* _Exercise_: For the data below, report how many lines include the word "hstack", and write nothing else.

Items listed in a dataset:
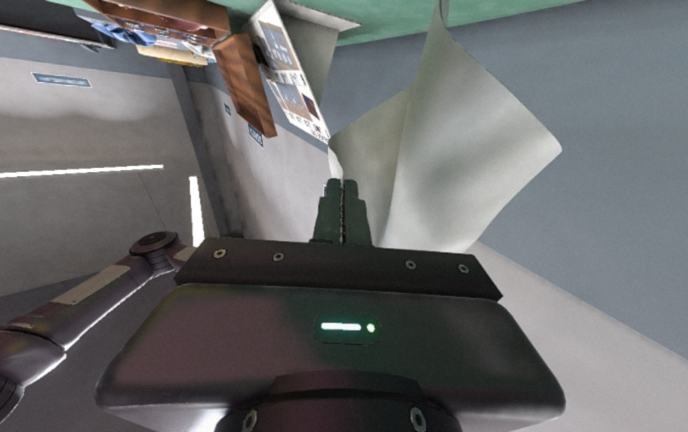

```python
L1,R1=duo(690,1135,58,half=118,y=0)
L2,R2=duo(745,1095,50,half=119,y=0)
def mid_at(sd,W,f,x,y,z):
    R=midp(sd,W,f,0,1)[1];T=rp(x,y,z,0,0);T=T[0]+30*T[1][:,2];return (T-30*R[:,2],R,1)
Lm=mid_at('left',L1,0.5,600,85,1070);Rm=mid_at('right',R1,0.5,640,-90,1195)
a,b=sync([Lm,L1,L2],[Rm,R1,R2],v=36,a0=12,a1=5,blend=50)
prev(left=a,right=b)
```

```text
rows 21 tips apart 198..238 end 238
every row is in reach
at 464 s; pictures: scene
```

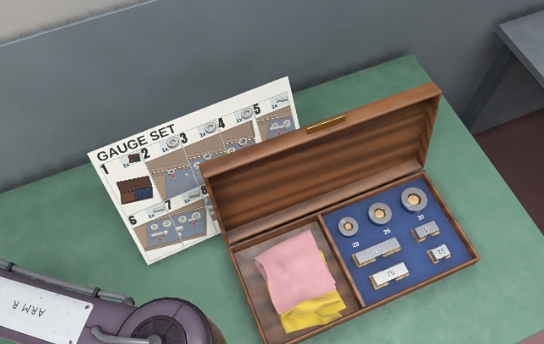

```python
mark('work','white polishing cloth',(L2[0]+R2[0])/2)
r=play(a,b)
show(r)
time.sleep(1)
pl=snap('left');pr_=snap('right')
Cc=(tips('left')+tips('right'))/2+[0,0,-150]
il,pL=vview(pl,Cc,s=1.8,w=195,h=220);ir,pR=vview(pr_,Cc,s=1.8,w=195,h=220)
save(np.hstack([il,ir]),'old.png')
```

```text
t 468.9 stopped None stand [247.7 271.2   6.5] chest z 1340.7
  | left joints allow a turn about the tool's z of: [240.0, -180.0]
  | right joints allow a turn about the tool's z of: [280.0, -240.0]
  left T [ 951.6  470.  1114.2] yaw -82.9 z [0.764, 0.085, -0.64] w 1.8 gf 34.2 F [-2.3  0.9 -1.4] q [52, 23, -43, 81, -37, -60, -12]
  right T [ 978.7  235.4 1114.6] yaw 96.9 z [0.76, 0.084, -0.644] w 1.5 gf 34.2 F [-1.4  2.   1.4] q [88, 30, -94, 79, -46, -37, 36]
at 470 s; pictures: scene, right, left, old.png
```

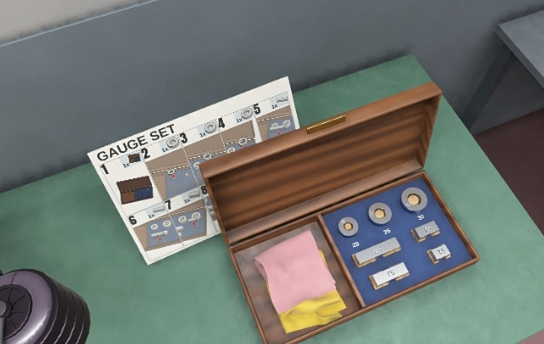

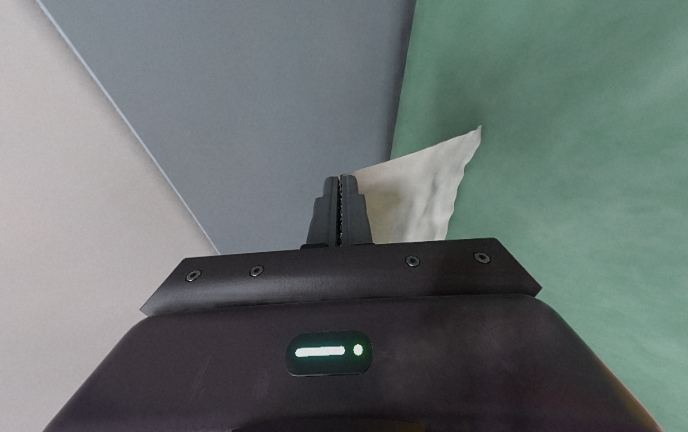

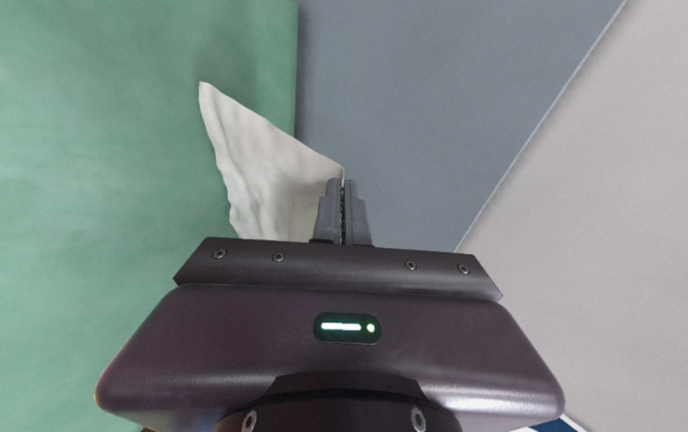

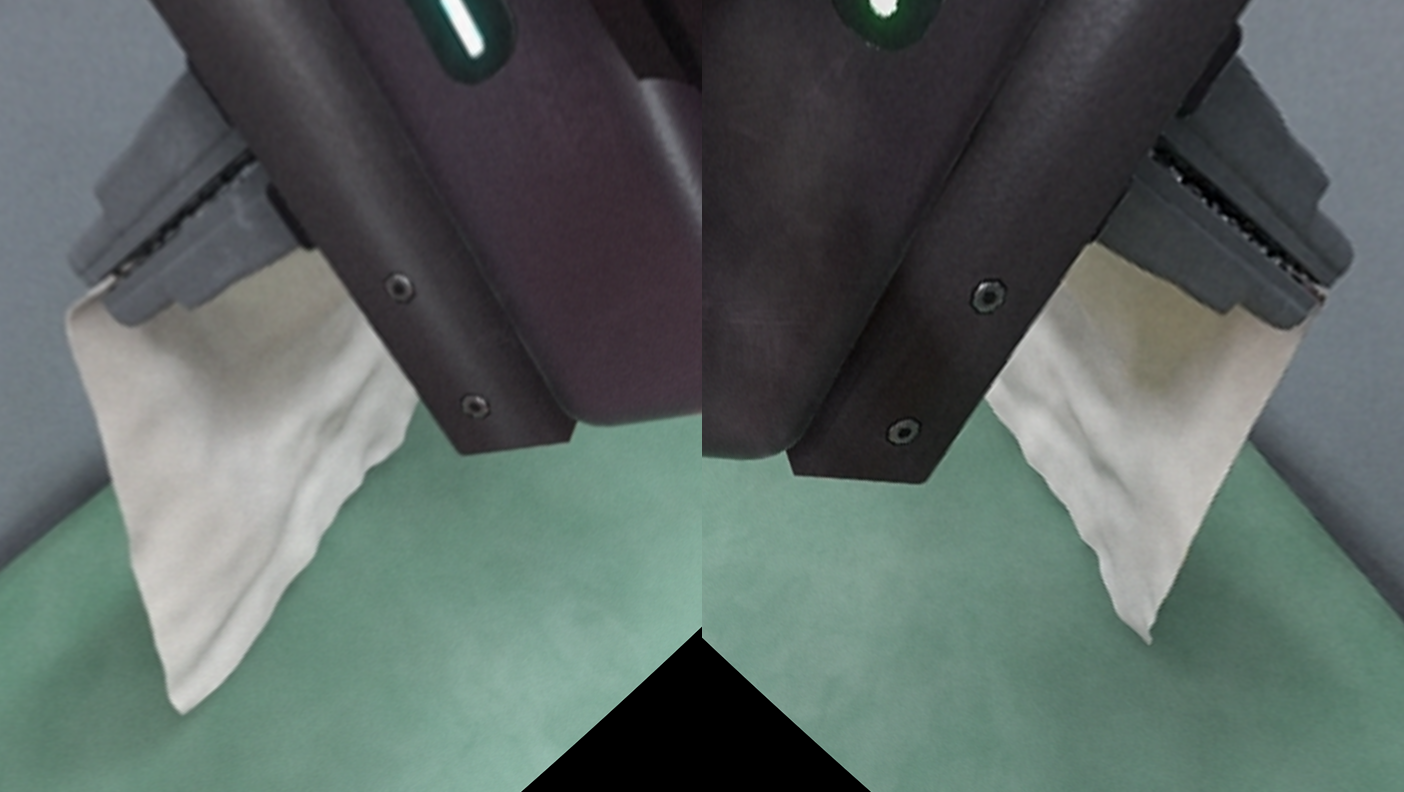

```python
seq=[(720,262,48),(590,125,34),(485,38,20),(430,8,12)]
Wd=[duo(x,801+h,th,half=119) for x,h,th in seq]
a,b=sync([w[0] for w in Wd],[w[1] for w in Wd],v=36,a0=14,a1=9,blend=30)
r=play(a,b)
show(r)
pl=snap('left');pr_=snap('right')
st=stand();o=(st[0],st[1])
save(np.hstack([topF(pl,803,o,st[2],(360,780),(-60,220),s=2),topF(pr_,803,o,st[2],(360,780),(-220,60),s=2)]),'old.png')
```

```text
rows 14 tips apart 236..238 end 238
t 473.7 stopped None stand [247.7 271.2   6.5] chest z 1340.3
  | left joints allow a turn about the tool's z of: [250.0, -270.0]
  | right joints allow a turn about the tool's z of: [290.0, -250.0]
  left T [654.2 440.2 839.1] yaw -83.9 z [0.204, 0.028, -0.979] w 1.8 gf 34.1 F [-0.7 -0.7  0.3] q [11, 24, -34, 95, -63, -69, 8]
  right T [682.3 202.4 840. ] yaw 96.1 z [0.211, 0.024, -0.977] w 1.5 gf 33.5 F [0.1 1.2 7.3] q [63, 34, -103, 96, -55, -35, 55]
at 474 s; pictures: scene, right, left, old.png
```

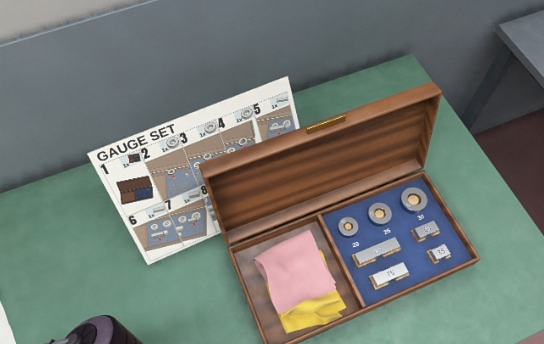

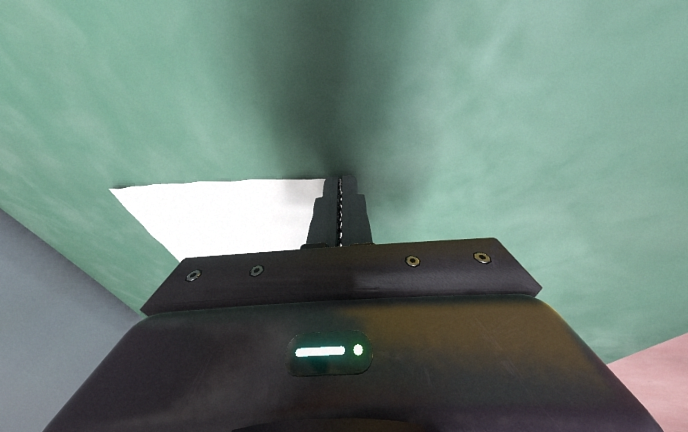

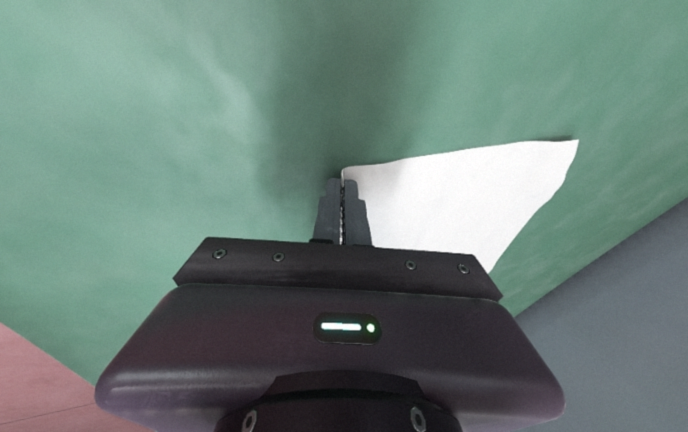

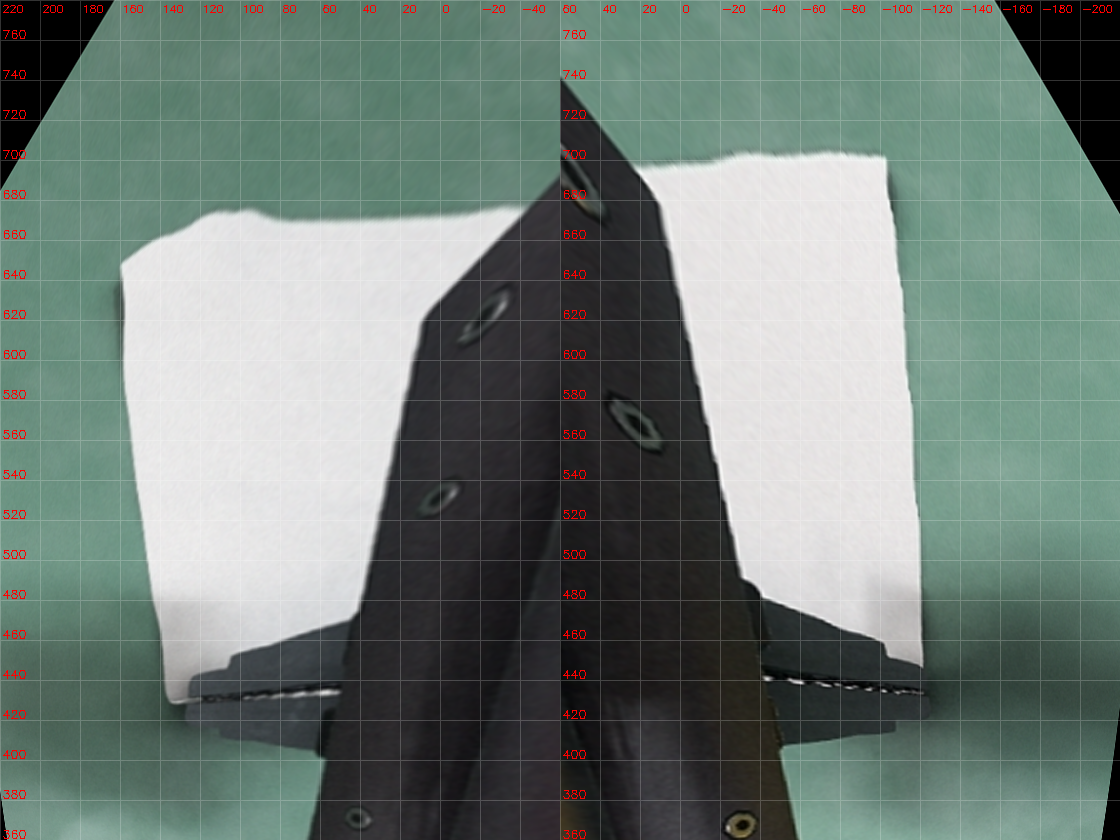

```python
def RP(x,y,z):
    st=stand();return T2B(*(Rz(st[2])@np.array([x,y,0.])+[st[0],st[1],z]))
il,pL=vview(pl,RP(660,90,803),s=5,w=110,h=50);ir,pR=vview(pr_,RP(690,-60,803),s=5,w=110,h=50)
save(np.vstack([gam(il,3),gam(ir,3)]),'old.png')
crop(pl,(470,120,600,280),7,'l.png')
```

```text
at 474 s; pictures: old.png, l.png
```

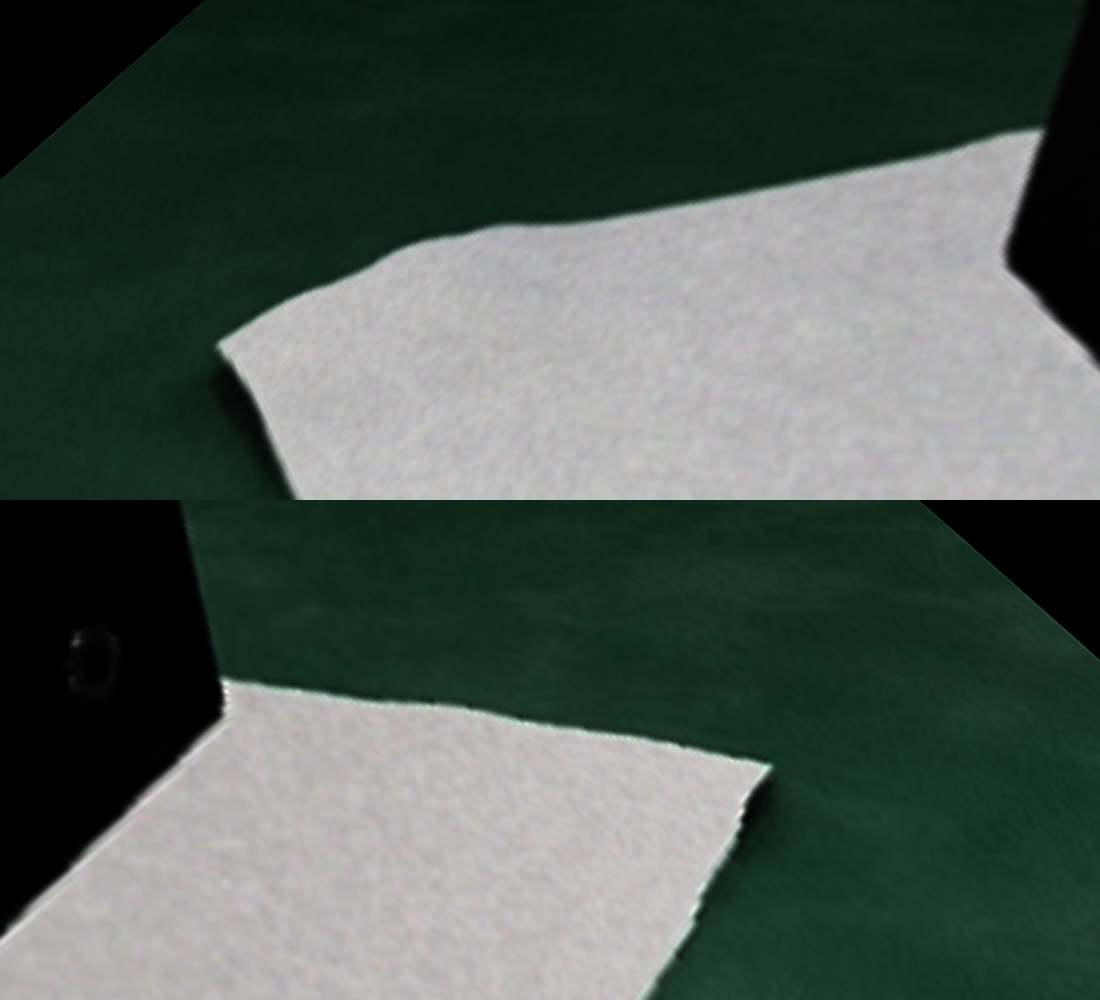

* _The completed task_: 2